As one of the original so-called meme stocks that tend to trade more on the basis of social media chatter than business fundamentals, with over 21% of its outstanding shares sold short, Bed Bath & Beyond retains a loyal following among internet traders looking for a short squeeze to occur.
While many meme stocks have dicey financials, making their long-term viability suspect, Bed Bath & Beyond has a decent chance of turning around its business. With new management and a revitalized board of directors, the home-goods retailer is now narrowly focused on its core businesses after having shed most of its operations that were tangential to that mission.

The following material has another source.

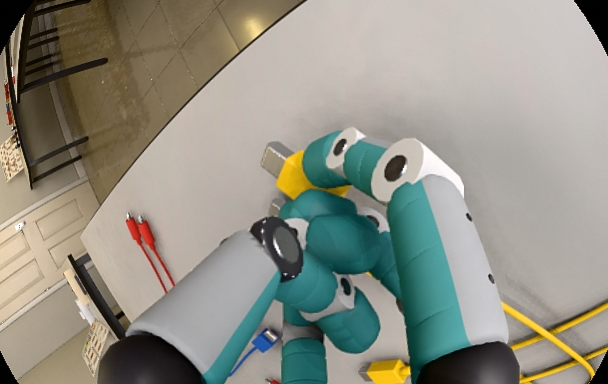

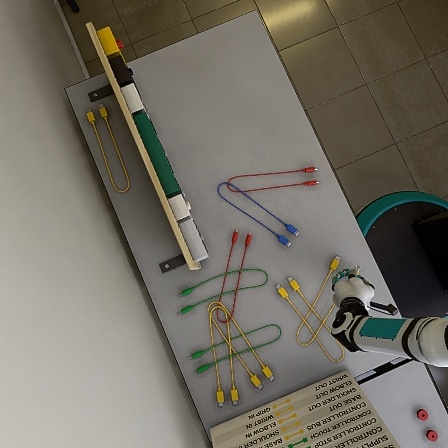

Underscoring that more hopeful outlook, Bed Bath & Beyond announced it had reopened its flagship store in New York City that was modernized to reflect its new outlook. The store features more open sightlines, a better curated selection of merchandise, and in-store digital tools that can be accessed through the Bed Bath & Beyond mobile app.
Director Harriet Edelman’s open market purchase of stock is a vote of confidence the home-goods retailer will succeed in its transformation.
Bed Bath & Beyond continues to be a cash-generating champion, having already produced $62 million in free cash flow (FCF) this quarter and expecting it to grow much higher in the coming quarters.
That could get it back to the days not all that long ago when it was routinely producing over $1 billion annually in FCF. The home-goods retailer is still trading at a discounted value, going for less than 13 times earnings estimates, a fraction of its sales, and a bargain-basement 7 times FCF.